Походил по кабинету. Останавливаясь у стола, прочел стихи второй раз, третий… Запомнил. Пошел к сестре. Прочитал ей.
У Лели после того, как она послужила в госпитале, насмотрелась на людские муки, появился своеобразный протест против интеллигентщины. В гимназии она увлекалась новой поэзией. Но в госпитале убедилась, что солдаты любят Лермонтова и Кольцова и не понимают Блока, а тем более Северянина и Гумилева. А сама она вообще остыла к любой поэзии, считала: не до поэзии в такое сурово-прозаическое время. Теперь она с большим удовольствием распускала старые кофточки, свитеры и вязала безрукавки — «душегрейки», как их называли солдаты; не только раненые, лежавшие в холодном госпитале, но и врачи, фельдшера готовы были руки ей целовать за такие подарки.

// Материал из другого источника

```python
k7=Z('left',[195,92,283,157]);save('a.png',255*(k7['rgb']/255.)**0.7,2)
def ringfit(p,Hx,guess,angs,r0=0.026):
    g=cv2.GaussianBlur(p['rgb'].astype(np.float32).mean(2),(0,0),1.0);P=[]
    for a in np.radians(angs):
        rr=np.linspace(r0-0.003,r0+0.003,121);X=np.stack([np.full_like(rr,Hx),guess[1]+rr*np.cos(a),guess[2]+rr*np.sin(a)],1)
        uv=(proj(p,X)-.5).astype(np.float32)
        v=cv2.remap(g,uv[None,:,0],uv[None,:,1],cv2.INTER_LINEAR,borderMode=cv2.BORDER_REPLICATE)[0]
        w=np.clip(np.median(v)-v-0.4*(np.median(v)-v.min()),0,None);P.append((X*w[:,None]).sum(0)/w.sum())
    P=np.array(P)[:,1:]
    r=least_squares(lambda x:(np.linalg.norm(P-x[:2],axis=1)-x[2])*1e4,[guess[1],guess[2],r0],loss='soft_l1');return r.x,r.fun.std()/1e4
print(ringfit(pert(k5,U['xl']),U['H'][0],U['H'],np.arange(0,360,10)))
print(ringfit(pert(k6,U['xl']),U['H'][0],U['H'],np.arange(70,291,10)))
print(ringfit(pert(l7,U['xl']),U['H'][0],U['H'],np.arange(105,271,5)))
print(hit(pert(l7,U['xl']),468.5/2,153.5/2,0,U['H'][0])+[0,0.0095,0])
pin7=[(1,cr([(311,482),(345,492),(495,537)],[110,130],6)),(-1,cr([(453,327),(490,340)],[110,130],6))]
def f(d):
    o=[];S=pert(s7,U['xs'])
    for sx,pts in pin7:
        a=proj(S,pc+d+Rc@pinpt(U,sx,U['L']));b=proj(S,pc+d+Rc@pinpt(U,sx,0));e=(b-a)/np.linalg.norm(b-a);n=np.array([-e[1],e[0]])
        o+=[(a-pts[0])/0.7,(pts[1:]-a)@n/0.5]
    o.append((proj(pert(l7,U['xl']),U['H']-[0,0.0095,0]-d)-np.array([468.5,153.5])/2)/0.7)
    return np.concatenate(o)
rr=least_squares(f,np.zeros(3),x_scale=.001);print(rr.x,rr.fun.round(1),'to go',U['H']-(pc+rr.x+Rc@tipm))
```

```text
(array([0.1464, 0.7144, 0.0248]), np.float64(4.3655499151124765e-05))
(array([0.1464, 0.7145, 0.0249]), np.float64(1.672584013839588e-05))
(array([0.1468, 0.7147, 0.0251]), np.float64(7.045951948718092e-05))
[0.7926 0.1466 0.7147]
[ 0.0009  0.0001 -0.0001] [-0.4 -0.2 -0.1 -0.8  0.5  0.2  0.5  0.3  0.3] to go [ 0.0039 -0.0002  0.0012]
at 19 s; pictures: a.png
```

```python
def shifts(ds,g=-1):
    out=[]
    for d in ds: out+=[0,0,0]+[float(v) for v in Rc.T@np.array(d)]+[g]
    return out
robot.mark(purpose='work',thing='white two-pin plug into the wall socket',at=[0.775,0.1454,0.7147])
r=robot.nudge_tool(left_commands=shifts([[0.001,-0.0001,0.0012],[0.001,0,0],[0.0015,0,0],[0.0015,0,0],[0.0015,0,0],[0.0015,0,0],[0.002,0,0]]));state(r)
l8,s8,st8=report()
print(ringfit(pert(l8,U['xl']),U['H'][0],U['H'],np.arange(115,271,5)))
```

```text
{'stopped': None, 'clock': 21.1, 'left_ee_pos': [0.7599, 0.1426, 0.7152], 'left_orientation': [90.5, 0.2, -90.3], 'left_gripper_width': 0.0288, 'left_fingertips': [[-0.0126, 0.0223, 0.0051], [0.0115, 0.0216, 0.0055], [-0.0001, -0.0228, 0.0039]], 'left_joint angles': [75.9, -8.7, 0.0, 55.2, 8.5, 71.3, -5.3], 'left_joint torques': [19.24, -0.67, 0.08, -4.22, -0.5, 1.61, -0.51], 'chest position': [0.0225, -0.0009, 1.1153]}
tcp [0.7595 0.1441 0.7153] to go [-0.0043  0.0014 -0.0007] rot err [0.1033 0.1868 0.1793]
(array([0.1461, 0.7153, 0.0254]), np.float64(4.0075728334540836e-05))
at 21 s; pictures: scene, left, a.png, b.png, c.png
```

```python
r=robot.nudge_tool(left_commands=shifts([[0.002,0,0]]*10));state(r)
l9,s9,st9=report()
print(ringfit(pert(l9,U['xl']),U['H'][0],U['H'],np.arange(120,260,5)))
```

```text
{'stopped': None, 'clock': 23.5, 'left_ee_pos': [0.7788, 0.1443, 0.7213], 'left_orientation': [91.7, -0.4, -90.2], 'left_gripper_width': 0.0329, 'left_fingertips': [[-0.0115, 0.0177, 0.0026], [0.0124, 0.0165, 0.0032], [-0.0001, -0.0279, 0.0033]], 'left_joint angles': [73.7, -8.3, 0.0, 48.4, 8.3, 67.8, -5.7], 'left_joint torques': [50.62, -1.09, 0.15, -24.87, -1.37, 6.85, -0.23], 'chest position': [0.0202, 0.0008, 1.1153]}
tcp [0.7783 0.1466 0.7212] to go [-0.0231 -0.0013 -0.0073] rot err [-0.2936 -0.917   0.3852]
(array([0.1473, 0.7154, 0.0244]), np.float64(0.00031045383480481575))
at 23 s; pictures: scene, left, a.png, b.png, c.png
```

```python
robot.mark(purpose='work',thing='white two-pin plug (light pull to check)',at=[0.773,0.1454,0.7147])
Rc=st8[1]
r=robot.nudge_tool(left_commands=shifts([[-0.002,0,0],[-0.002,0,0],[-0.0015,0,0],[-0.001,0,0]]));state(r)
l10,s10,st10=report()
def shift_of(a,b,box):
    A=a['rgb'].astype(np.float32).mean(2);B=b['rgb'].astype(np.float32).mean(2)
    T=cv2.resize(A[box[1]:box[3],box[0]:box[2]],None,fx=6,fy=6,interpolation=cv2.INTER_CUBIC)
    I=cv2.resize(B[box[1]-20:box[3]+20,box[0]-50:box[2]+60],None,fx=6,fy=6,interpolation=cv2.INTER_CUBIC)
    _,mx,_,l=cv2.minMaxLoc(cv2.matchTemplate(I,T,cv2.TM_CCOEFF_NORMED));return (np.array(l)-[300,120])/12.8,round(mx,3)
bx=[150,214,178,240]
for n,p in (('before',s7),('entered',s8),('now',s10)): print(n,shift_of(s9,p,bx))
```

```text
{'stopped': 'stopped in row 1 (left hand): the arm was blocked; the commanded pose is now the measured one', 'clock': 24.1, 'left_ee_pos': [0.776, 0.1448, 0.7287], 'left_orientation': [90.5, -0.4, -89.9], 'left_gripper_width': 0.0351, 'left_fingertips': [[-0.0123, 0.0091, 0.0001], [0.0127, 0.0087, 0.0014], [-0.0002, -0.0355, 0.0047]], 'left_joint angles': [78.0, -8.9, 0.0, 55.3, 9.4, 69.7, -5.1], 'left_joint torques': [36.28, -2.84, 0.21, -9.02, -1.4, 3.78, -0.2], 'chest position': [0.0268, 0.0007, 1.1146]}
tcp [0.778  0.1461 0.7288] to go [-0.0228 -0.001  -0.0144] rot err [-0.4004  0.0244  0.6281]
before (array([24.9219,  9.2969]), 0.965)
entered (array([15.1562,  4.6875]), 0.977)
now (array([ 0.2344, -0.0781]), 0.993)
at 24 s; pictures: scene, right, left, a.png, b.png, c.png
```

Не прекращая вязания — спицы в ее пальцах так и мелькали, — Леля равнодушно похвалила:
— Ничего. Чьи?
— Бунин.
— Бунин? — удивилась она. — Не то они пишут, поэты, о войне.
— Не то, — согласился Сергей. — Но это написано до войны. Хотя что значит — до войны? Когда люди не воевали?
Стало немного грустно, что сестра не поняла его. Объяснять не захотелось. Вернулся в кабинет. Полежал. Почитал Чехова. Но из головы не выходили строки: «Но сердце в нем чуть тлеет: как огонек под кизяком».
«О, да, он — мудр».
Не лежалось. Не читалось. Заглянул на кухню, где мать и Василина готовили обед; им хотелось получше, повкуснее кормить его, контуженого; делать это в голодное военное время — с приходом немцев рынки опустели — было очень нелегко, поэтому они как могли изощрялись в кулинарном искусстве.